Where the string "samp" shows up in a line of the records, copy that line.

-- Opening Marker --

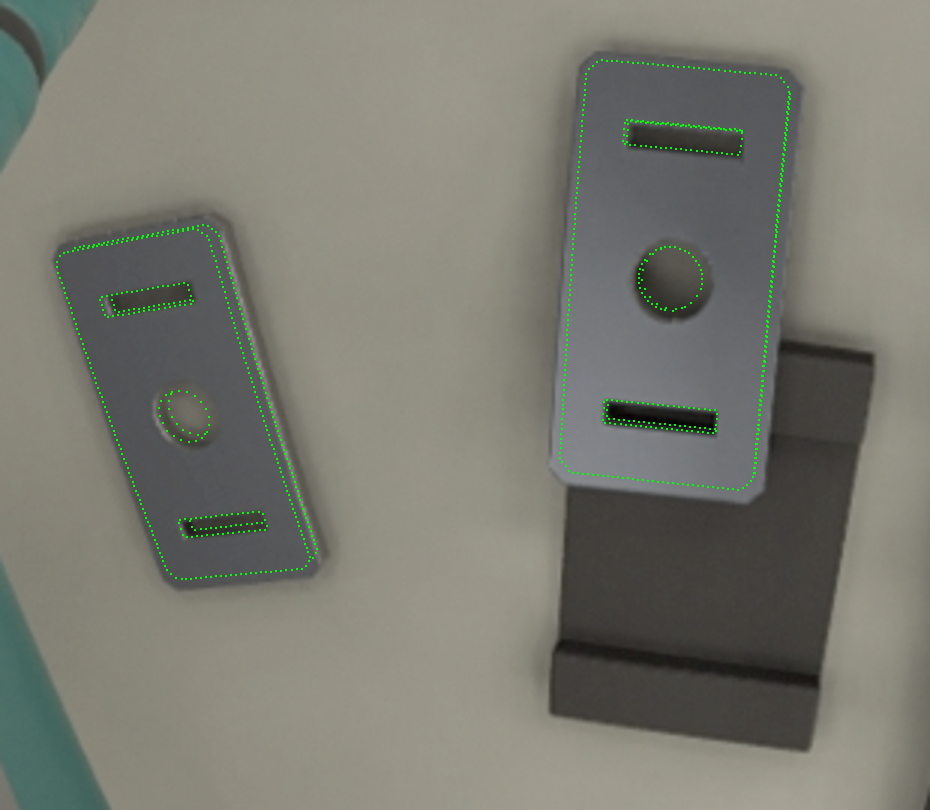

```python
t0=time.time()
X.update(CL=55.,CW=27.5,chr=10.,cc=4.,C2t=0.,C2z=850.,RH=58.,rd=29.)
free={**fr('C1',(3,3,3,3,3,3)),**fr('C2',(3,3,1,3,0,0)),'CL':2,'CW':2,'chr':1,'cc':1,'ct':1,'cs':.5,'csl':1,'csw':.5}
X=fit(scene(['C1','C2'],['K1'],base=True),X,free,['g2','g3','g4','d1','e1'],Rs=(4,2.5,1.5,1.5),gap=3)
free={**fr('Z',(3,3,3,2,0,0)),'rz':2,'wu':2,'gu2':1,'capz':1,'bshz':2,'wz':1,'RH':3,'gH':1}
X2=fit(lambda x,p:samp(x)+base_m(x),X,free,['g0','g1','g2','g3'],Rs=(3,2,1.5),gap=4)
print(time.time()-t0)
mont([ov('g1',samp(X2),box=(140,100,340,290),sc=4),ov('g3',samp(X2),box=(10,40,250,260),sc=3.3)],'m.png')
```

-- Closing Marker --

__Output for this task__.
X2=fit(lambda x,p:samp(x)+base_m(x),X,free,['g0','g1','g2','g3'],Rs=(3,2,1.5),gap=4)
mont([ov('g1',samp(X2),box=(140,100,340,290),sc=4),ov('g3',samp(X2),box=(10,40,250,260),sc=3.3)],'m.png')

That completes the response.